So your response to client in OP would be......"I don't know"......"I haven't kept up on that topic"..."it is cheaper for you to add to wages than to pay me five minutes to research"....?   Or maybe employee's tax preparer will catch it and get back to you.

The employer seems to have already made their decision.  It is well established the employer cannot provide money to the employee tax free, no matter what term they use, unless it is to reimburse a direct expense or something else accountable in nature.  The likely push back (and mostly the direction I was commenting on) will be from the employees, if any or all of them realize the 20 is taxable remuneration.

Dealing with getting monthly or other time frequency allowed accountable reports from 8 employees is not free.  Likely the employees will do their part on company time, and the employee will have to beg for then review and store the records.  Does not seem like the employer wants to provide the phones, which I think would invoke the non accountable aspect.  The one caveat for the employer to consider is what the 20 really costs.  Multiply by 7.65% (assuming none earn over the SS limit), and their WC rate.  For most, would not be additional UI taxable wages, but possible for a lower wage worker in a high UI wage base state.

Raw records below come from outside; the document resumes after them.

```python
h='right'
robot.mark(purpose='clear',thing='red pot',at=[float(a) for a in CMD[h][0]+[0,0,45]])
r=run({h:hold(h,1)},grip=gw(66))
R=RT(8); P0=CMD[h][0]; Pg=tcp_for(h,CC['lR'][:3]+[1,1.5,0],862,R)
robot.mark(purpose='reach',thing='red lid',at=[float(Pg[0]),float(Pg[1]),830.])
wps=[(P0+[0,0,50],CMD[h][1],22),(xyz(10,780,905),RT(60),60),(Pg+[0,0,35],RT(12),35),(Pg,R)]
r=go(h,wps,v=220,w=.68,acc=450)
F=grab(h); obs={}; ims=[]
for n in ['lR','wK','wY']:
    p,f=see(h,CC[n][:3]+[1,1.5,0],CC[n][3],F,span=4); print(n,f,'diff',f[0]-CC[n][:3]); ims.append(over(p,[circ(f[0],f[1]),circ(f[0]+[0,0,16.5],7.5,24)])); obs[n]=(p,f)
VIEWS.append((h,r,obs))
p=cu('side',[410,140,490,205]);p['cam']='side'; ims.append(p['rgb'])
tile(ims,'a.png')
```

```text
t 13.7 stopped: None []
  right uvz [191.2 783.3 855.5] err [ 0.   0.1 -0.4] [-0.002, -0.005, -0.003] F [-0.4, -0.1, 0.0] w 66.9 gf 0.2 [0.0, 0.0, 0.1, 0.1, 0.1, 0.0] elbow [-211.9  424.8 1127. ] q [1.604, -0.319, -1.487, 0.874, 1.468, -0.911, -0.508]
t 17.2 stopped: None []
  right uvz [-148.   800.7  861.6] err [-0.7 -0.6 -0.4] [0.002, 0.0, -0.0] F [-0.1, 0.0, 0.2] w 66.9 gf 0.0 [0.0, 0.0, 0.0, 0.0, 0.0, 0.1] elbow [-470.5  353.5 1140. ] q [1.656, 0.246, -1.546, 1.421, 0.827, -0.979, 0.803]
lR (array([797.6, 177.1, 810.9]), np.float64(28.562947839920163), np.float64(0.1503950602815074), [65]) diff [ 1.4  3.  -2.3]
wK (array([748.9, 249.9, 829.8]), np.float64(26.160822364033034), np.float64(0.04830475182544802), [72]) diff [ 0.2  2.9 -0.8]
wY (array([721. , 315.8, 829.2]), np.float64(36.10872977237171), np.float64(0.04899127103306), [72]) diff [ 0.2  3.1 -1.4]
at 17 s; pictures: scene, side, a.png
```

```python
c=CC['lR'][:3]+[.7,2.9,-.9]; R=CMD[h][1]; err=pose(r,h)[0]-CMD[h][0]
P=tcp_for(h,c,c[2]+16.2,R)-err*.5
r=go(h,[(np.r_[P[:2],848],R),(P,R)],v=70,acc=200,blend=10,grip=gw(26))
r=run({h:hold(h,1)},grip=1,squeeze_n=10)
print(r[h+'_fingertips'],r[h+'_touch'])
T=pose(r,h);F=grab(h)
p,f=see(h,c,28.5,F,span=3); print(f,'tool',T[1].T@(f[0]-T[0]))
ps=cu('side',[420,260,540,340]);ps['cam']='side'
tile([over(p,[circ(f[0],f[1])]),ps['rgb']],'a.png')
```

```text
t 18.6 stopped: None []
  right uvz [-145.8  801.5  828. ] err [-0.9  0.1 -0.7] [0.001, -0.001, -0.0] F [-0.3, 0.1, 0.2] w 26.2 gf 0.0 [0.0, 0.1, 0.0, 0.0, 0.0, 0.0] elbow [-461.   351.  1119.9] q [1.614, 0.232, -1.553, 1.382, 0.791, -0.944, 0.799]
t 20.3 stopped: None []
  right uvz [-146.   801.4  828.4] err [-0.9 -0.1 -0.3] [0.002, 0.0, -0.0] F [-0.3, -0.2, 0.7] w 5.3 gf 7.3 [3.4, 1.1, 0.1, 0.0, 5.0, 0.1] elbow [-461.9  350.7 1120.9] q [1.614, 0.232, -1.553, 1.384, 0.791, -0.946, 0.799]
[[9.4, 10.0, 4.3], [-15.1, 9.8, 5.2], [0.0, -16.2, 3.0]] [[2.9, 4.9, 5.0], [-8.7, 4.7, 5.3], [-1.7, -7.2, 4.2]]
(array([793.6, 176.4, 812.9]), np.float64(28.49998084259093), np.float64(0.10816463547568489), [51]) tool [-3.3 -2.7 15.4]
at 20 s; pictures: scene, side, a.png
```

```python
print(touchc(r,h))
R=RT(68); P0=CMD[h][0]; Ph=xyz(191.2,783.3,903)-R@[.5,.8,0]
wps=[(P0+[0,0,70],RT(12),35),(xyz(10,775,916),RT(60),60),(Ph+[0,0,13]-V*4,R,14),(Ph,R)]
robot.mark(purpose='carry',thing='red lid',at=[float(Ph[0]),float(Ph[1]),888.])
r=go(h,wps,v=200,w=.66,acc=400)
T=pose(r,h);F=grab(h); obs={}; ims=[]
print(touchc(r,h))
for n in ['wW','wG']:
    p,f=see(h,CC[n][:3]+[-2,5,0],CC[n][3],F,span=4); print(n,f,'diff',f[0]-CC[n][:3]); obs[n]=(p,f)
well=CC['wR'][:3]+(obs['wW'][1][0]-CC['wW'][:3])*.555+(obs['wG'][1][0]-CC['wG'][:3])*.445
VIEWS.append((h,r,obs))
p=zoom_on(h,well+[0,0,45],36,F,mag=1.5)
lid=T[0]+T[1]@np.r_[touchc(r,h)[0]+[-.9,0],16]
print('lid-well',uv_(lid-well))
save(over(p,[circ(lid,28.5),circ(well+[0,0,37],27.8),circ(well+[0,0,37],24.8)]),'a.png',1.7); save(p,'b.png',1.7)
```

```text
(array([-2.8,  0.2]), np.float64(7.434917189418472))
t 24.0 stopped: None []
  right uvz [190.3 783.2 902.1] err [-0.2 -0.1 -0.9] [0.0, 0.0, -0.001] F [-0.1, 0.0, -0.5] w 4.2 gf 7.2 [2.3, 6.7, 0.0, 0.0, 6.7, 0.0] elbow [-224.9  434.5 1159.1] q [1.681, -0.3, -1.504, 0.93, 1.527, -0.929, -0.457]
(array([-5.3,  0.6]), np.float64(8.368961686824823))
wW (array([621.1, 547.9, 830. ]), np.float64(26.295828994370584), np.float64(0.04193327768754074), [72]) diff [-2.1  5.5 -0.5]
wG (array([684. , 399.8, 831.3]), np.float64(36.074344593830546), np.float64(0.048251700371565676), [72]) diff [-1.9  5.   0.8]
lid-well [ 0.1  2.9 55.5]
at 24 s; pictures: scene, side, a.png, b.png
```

The reality is, a large number of employers will "reimburse" incorrectly, calling it a stipend or some other term, and will not report it as remuneration.  Unless someone inquires, it will never be noticed, or penalized, as a separate issue, since the amount is likely not going to cause a significant "profit" for an auditing agency.  I still see employers who do things like pay "rent" for tool or vehicle use, and issue a 1099 to those employees.

The employee's tax preparer will not likely notice, as the amount is not likely going to be on a W2, and (most) employees should not be getting a 1099.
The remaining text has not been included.